In this study, phenol was selected as the aim pollutant because it is one of the most common industrial wastewater contaminates and would cause serious ecological and environmental problems [27]. The phenol degradated by catalytic ozonation was performed in a self-regulating quartz reaction with 1 L aqueous solution showed in Fig. S3. The concentration of ozone was adjusted via controlling the current and flow rate of the ozone generator and measured by ozone detector. When the ozone concentration is stable and then bubbled into the integrated adsorption-catalytic ozonation reactor to start the reaction. The pneumatic panel was adopted to ensure that gaseous ozone was completely mixed with aqueous solution. The pHzpc of the prepared catalysts (α-MnO2, Co-α-MnO2) in this study was 8.03 and 9.87, respectively. The pH value of the solution was set at 10.00 to achieve the zero potential of the catalyst surface, which enhanced the catalytic ability [28, 29]. During the reaction, ozone concentration and flow rate were set at 3.0 mg/L and 3.0 L/min, respectively. The tail gas was absorbed by potassium iodide solution. 2 g catalyst was mixed with 1 L phenol wastewater (initial concentration was 400 mg/L; pH = 10; 293 ± 1 K) in the reaction system. The residual phenol concentration of water samples were measured by ultraviolet spectrophotometry to evaluate removal performance. Phenol removals were also described with pseudo zero-order, first order and second order kinetics, and the kinetic models were expressed as Eq. (1), Eq. (2) and Eq. (3).
(1)
C0-Ct=K1t
(2)
-Ln(Ct/C0)=K1t
(3)
1/Ct-1/C0=K2t
Where K1, K2, K3 are the pseudo zero-order, first-order and second-order rate constant, respectively (min-1); t represents the reaction time; C0 and Ct stand for the phenol concentration at 0 min and t min, respectively.

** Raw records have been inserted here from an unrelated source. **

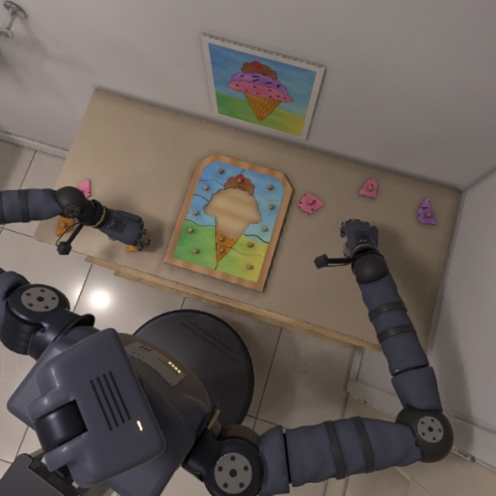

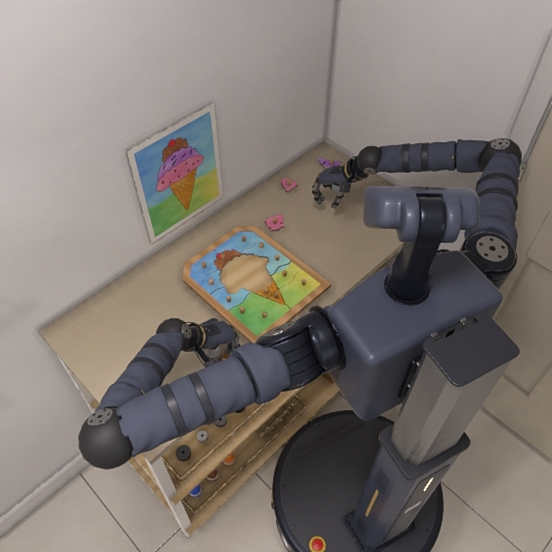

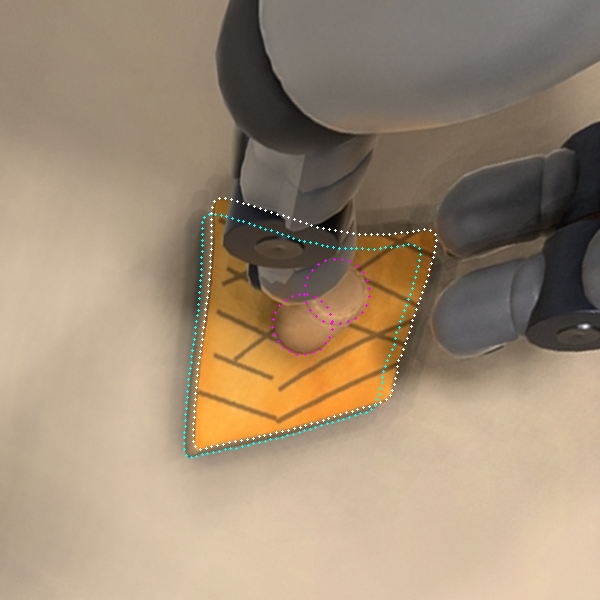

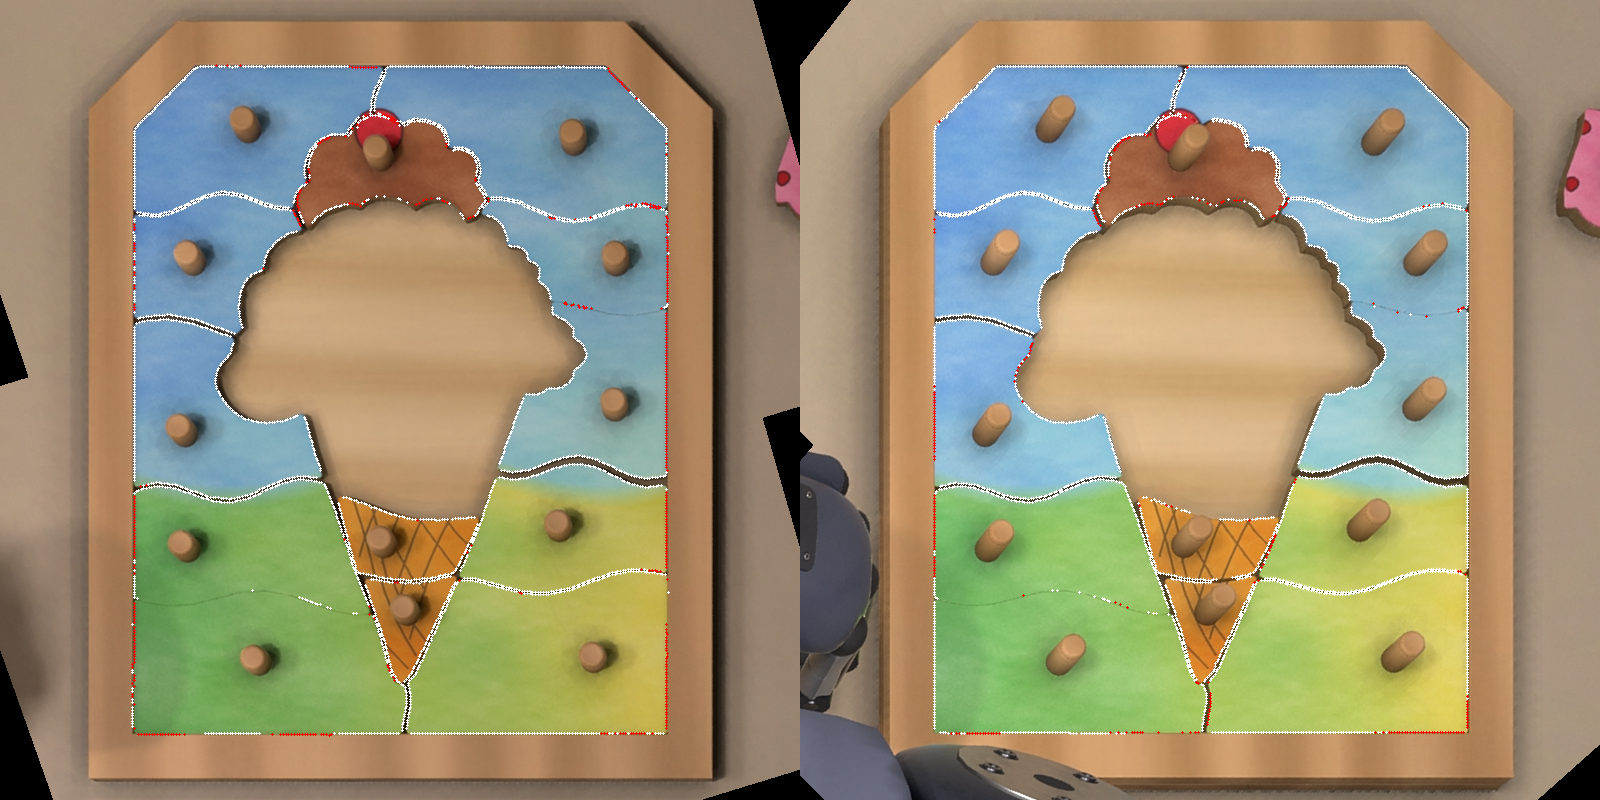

3. Results and Discussions

3.1. Catalytic Degradation of Phenol

Effect of adsorption, ozonation and catalytic ozonation on phenol removal are investigated and compared in this part, which are shown in Fig. 1. It is clear to see that the phenol removal efficiencies are all less than 5% by adsorption (showed in red and black line in Fig. 3). So, the contribution of catalyst adsorption on phenol removal efficiency could be neglectable. The phenol removal efficiencies during 40 min are in order of Co-α-MnO2 (97.47%) > α-MnO2 (81.01%) > single ozonation (58.55%).
The parameters of kinetic fitting for the removal phenol are shown in Table S1. The removal efficiency of catalytic ozonation on phenol well accords with the first-order reaction kinetics, while that of single ozonation accords with the zero-order reaction kinetics. The first order reaction kinetics shows that the removal efficiency of phenol by catalytic ozone is proportional to the first order of phenol concentration. The zero-order reaction kinetics shows that the removal efficiency of phenol by single ozone is propotional to the zero power of the phenol concentration. Based on first-order kinetic fitting, Co-α-MnO2 achieves the highest reaction rate constant for phenol removal (0.092 min−1), which is 2.09 and 4 times higher than that in α-MnO2 (0.044 min−1) and O3 (0.023 min−1), respectively. It can be further verified that the doping of Co on α-MnO2 efficiently improved the catalytic activities. The results might be attributed to the changes of catalyst construction, elementary composition and surface properties, et al., which will be detailly discussed in the following section.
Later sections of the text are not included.